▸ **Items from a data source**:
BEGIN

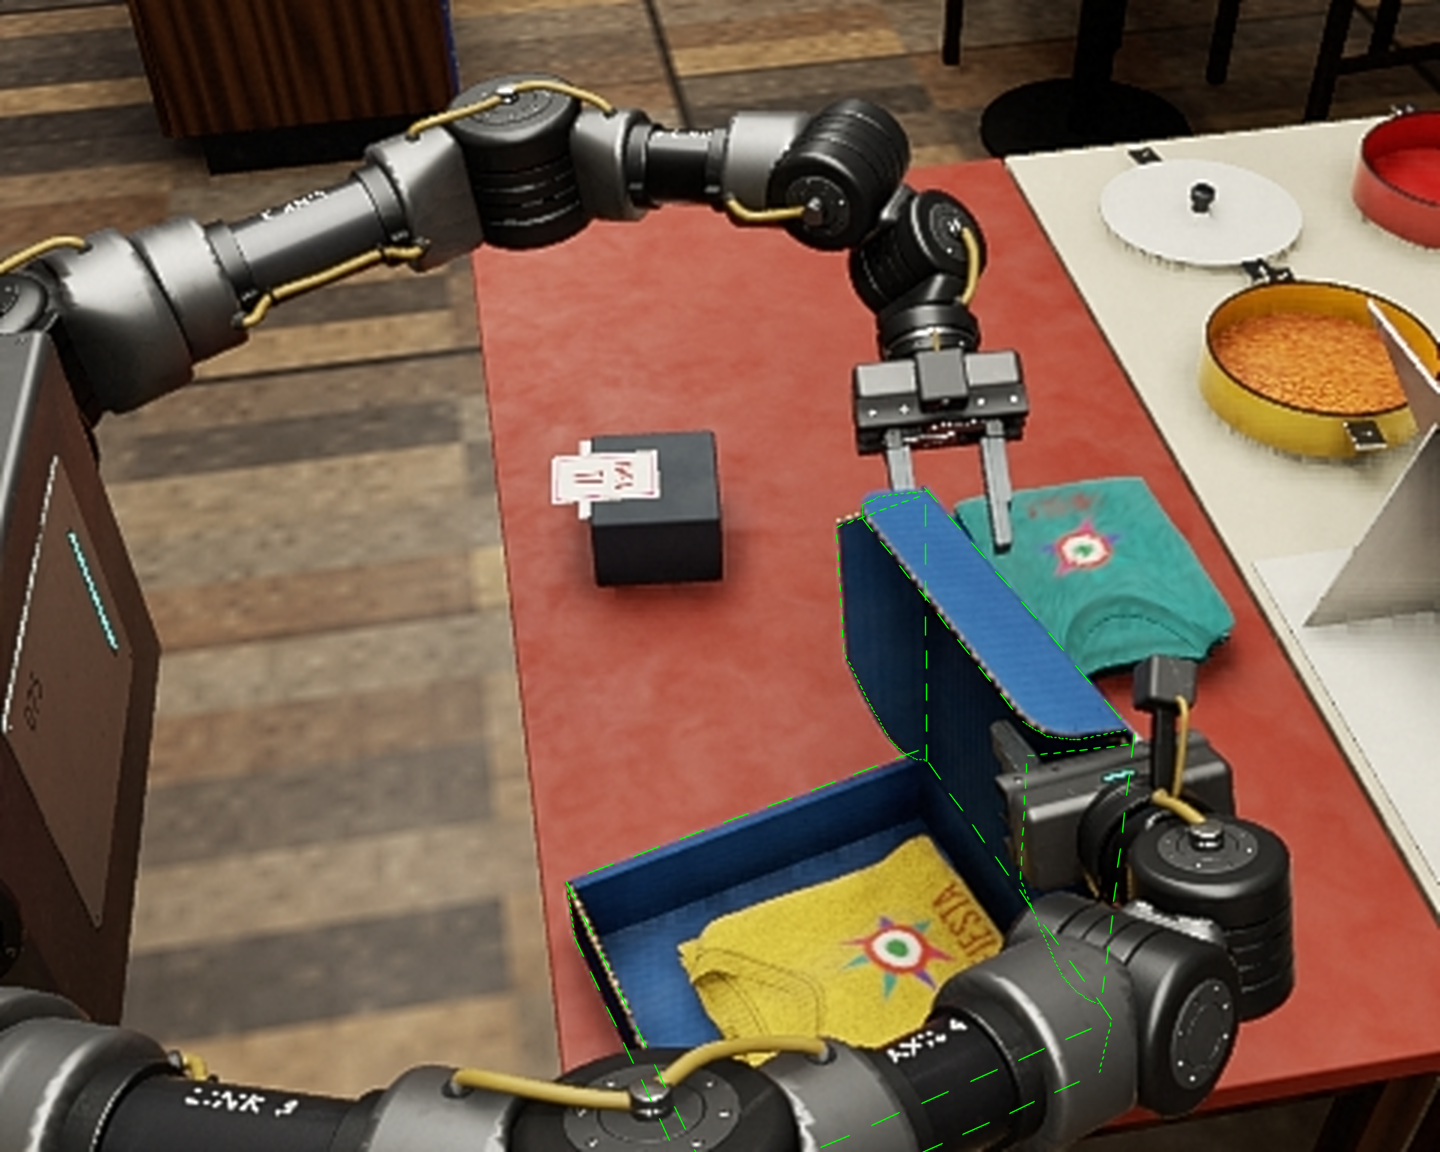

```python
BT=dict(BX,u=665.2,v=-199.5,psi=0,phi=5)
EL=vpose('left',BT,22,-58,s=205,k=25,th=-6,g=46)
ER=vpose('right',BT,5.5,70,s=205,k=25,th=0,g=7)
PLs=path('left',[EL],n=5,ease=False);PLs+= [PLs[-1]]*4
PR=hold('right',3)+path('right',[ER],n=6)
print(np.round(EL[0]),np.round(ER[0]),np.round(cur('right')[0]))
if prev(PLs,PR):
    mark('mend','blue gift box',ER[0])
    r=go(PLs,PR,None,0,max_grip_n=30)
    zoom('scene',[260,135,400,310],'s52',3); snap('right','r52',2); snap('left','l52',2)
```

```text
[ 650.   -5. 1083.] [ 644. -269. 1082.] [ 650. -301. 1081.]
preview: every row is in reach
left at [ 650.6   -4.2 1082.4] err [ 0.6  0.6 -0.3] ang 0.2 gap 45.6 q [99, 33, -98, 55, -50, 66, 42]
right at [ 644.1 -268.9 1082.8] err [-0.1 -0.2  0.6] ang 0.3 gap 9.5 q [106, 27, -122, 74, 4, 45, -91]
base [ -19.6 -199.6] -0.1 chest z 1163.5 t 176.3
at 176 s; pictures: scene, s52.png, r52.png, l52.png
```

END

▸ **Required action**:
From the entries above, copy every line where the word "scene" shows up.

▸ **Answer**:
    zoom('scene',[260,135,400,310],'s52',3); snap('right','r52',2); snap('left','l52',2)
at 176 s; pictures: scene, s52.png, r52.png, l52.png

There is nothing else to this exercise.